Year 5, issue 2 (18 March 2008)
Deadline for contributions for the next issue: 16 June 08
Publication: 30 June 08


 Table of contents

1. Welcome address of the new DARE chair
2. Introduction of Deyana Kurchieva, new DARE network assistant
3. Are economic and social rights real human rights?
4. Taking stock of EDC in adult education in Europe
5. 8 new interactive websites on children's rights

Editorial


 1. Welcome address of the new DARE chair

Dear DARE Network members and friends,

It is a great honour for me to be elected as the new Chair of the DARE-Network Board. It is not an easy task following such a successful chairwoman as Hannelore Chiout, but I shall try my best to strengthen DARE as a highly efficient international network that provides support to the European community of values through its educational work and aims at strengthening the democracy and human rights throughout the European community.

As all of you are part of the success of DARE, I highly appreciate your past, current, and future contributions to its international activities.
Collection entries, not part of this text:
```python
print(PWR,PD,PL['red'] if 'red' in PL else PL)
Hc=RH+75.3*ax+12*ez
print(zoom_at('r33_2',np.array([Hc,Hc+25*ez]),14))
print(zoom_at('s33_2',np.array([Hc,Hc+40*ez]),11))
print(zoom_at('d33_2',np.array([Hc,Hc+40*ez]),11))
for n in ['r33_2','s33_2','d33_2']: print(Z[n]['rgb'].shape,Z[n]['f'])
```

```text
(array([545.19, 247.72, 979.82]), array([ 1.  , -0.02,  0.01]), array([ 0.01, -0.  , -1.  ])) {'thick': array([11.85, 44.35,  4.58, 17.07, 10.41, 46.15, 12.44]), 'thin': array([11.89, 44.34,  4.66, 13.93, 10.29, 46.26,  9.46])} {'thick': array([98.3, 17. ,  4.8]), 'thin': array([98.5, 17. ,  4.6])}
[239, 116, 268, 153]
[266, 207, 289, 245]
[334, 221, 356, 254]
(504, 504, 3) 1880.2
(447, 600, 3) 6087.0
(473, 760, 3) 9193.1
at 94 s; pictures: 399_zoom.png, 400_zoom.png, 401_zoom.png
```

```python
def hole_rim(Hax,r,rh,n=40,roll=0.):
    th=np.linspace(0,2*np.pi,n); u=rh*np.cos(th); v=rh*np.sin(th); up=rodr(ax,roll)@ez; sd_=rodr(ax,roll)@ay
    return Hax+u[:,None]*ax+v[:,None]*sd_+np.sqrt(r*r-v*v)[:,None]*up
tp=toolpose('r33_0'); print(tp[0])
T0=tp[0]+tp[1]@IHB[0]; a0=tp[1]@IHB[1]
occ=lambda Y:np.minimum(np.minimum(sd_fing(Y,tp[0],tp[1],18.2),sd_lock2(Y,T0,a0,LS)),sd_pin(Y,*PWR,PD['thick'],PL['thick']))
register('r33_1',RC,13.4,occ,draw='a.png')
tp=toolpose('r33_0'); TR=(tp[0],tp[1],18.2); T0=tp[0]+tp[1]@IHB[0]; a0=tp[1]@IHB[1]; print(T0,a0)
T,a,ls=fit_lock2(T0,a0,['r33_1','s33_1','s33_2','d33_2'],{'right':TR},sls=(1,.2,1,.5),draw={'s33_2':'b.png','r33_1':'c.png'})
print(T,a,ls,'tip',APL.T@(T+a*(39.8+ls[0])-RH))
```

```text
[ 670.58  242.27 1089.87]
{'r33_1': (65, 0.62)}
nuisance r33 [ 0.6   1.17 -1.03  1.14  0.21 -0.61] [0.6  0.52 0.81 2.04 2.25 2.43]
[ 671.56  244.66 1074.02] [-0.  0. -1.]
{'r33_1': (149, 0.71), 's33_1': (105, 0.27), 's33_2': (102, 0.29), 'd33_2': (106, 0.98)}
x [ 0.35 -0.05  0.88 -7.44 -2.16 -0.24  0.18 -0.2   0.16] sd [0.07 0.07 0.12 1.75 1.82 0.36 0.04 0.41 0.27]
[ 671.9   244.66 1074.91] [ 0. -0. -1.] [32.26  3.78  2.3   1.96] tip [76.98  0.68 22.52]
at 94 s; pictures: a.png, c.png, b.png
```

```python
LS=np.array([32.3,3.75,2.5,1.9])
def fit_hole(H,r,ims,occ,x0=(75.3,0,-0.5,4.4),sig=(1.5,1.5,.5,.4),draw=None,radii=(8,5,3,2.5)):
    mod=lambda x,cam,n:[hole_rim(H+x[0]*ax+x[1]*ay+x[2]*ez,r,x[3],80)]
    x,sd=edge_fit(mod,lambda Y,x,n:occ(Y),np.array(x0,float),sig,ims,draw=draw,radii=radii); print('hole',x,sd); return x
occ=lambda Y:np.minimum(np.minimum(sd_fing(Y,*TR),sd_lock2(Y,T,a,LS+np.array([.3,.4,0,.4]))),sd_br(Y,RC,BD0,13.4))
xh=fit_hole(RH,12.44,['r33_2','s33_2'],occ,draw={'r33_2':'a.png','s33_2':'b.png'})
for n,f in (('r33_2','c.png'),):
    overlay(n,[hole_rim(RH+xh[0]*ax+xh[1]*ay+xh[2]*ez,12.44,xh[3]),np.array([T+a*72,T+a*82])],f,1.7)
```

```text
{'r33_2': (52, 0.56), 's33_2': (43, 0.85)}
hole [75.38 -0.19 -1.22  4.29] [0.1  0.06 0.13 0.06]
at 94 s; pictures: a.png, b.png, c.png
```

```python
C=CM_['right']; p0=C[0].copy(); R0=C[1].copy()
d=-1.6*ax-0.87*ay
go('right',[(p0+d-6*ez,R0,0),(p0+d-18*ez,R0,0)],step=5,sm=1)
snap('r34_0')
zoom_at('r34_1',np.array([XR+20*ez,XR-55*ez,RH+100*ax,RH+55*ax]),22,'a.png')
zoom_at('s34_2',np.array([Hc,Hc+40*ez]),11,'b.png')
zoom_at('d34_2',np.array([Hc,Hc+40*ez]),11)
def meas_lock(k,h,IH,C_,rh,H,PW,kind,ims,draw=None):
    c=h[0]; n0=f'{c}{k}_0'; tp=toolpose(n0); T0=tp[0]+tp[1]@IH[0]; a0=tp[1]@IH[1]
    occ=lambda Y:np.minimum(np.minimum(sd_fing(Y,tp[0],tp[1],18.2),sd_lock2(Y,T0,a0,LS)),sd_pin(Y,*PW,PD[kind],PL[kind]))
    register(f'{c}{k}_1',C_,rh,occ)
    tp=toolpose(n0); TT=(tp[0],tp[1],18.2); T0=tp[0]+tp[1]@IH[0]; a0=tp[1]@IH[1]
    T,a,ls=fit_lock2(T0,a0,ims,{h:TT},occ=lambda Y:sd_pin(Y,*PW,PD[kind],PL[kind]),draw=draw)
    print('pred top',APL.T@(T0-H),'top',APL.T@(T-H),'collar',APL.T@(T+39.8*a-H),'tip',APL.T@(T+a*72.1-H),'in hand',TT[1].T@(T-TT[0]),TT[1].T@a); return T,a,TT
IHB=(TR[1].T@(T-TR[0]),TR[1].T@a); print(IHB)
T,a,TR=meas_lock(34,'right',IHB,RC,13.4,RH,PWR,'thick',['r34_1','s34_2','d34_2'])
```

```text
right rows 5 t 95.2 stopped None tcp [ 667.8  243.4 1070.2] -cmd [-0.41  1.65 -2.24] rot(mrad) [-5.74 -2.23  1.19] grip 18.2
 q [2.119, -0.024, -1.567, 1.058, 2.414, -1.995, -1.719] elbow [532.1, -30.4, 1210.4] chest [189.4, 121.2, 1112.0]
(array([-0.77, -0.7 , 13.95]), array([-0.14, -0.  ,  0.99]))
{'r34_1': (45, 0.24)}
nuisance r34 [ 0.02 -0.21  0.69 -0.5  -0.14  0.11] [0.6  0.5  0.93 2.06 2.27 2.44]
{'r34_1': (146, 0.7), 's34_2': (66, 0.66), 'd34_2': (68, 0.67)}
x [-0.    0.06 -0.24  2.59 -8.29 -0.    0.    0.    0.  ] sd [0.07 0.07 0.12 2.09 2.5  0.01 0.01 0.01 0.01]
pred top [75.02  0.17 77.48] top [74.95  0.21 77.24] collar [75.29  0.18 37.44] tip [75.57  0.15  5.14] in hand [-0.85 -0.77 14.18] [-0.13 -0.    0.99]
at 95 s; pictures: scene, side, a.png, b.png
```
I am convinced that the Dare - Network possesses enormous potential for an attractive future and trust you to use these opportunities to the full.

Along with its many other functions, one of the most important goals of DARE is to promote a deeper understanding and commitment to human rights and democracy through education. On behalf of the DARE - Network Board, I would like to thank all DARE members for your contribution and devotion to this work and for you involvement in achieving our mutual goals.
I look forward to working together with you to keep up the momentum that we have built up till now.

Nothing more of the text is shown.